Understandably, the bank’s concern about the rate of inflation, which is a nightmarish 10.6% by Eurozone standards, is intensifying. Thus, despite what has been said in recent days by ECB officials who left open the possibility of a softer interest rate hike, the bank president, Christine Lagarde, appeared yesterday to consider the need for another aggressive rate hike. In his speech in Frankfurt, the ECB president stressed that raising interest rates to levels unacceptable for economic growth may be necessary as inflation soared to heights five times the official target. Once again, he did not shy away from acknowledging that “recession risk” had increased and signaled that a slowdown was not enough to de-escalate prices.
Having already taken the most aggressive turn in its history towards restrictive monetary policy, the ECB is expected to raise euro interest rates by at least 50 basis points to 2% at its meeting next month. “We are committed to raising interest rates to a level that will bring inflation to a halt and bring it back to our medium-term target on time,” Ms Lagarde said, explaining the bank’s intentions.

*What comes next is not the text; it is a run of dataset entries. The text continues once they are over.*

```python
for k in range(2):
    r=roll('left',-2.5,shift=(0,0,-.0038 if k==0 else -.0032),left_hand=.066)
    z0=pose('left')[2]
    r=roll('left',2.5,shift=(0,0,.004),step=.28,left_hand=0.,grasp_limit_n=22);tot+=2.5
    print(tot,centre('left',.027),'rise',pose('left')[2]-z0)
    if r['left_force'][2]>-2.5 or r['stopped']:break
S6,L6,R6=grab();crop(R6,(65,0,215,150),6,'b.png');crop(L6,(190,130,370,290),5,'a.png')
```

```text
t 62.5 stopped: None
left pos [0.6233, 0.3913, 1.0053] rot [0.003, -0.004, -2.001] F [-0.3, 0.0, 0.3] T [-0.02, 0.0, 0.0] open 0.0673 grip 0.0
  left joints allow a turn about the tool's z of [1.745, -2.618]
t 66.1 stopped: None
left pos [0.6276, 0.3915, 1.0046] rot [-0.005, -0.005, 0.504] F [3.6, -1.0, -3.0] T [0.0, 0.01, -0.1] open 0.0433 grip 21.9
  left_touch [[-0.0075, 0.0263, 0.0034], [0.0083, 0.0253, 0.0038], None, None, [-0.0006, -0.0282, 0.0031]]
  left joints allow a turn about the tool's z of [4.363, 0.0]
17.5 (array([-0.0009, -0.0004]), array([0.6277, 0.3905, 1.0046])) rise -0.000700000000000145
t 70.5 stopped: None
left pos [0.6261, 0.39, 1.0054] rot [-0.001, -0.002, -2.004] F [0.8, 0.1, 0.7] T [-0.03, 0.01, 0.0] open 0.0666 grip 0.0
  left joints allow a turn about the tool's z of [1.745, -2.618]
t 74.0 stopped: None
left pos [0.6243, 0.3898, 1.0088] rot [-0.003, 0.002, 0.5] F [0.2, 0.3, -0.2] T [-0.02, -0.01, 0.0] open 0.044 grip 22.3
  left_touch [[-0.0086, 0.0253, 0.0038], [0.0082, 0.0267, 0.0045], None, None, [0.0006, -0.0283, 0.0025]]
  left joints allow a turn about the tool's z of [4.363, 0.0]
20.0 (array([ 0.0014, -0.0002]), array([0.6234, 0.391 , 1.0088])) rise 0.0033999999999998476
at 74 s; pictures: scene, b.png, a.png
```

The move is part of a plan to cut liquidity to curb inflation.
In the past few days, however, the ECB’s executives’ readiness for another 75 basis point hike seemed to be waning. Interpreting the position of the ECB management, market participants emphasized that at the December meeting, growth of only 50 bp is more likely. and some did not rule out a lighter movement, only 25 m / min. All this, of course, on the assumption that there are no surprises on the inflationary front, and given the growing fear of a recession that threatens the eurozone and is considered inevitable for many of its economies.
Governor of the Bank of France Villeroy de Gallo predicted since the beginning of the week that the ECB will decide to raise interest rates to the level of “normal rates”, i.e. about 2%, which implies an increase of 50 basis points. After all, it is important that while the market is dominated by the expectation that the next move will be a 50 bp rise, the well-known hawks of the bank did not try to refute the impressions, but, on the contrary, be very careful, even keep silent, be the last to stop.
Bank of Austria Governor Robert Holtzmann, a well-known proponent of aggressively tight monetary policy, has been reluctant to comment on the extent of the next hike lately. Similarly, his German counterpart, Joachim Nagel, is arguably the toughest hawk at the ECB. Their colleagues in Estonia and Latvia also talk about 50 basis points, i.е. up to 30% in the Baltic countries, which suffered from a strong rise in inflation. and for 75 m.v. respectively, as the most probable movements of the bank. However, they themselves avoided expressing their preference.

Lori Barajas is an accomplished journalist, known for her insightful and thought-provoking writing on economy. She currently works as a writer at 247 news reel. With a passion for understanding the economy, Lori’s writing delves deep into the financial issues that matter most, providing readers with a unique perspective on current events.